Intelligent Attendance System: Combining Fusion Setting with Robust Similarity Measure for Face Recognition
Quang-Huy Che, Huu-Truyen Le, Man-Dat Ngo, Hoang-Loc Tran, Dinh-Duy Phan · 2023
Facial recognition attendance and timekeeping systems are increasingly widely applied in classrooms or businesses. However, when applying the attendance system in real-life scenarios, there are still several challenges, such as the accuracy of predictions, effective data collection methods, and the recognition time on resource-constrained hardware. Most identification methods compare features at the instance level and cannot utilize the aggregated features of all faces with the same attendance. This paper presents an attendance system that utilizes face recognition technology. To enhance the accuracy of face recognition, we employ intelligent data collection techniques and propose improvements to face detection. A clustering algorithm is employed to select relevant facial data for subsequent feature comparison in the intelligent data collection process. By optimizing face detection accuracy, we combine results across multiple frames and introduce a novel approach to information retrieval by combining distances in centroid-based and instance-based settings.

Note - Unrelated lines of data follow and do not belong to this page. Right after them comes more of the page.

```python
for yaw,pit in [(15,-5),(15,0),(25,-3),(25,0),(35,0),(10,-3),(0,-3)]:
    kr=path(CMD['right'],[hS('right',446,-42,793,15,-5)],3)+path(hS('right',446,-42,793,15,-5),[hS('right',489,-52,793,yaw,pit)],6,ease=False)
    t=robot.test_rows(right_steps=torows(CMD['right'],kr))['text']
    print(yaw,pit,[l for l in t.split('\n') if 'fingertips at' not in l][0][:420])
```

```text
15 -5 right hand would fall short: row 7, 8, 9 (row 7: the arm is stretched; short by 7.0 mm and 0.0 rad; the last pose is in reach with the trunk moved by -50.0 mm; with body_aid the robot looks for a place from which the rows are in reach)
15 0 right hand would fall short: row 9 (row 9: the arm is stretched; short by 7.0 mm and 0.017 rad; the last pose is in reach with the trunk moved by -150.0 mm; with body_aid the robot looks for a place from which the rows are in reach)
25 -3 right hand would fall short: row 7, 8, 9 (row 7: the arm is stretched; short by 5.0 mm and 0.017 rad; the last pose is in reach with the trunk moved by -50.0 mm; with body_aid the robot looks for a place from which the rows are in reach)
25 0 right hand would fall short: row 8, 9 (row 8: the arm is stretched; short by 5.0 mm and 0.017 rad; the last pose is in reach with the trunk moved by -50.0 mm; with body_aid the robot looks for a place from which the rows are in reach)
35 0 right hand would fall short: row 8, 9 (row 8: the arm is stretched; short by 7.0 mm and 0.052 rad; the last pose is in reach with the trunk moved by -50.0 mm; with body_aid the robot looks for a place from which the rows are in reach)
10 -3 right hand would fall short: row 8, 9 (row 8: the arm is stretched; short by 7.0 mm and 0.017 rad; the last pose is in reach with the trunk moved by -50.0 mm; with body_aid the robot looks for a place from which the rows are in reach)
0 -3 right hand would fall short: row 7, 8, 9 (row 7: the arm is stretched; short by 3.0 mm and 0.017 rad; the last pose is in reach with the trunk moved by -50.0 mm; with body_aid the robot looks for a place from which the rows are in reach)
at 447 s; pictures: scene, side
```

Logistic Regression is employed to determine the weights for the method above. We evaluate our combined approach on the VN-celeb dataset, demonstrating its superior accuracy compared to previous centroid-based and instance-based. Furthermore, we extend the application of our proposed attendance system to an intelligent attendance system, utilizing hardware components such as Raspberry Pi 4 and supplementary devices. This system is supported by a database infrastructure and a user-friendly website interface, allowing users to conveniently display attendance-related information.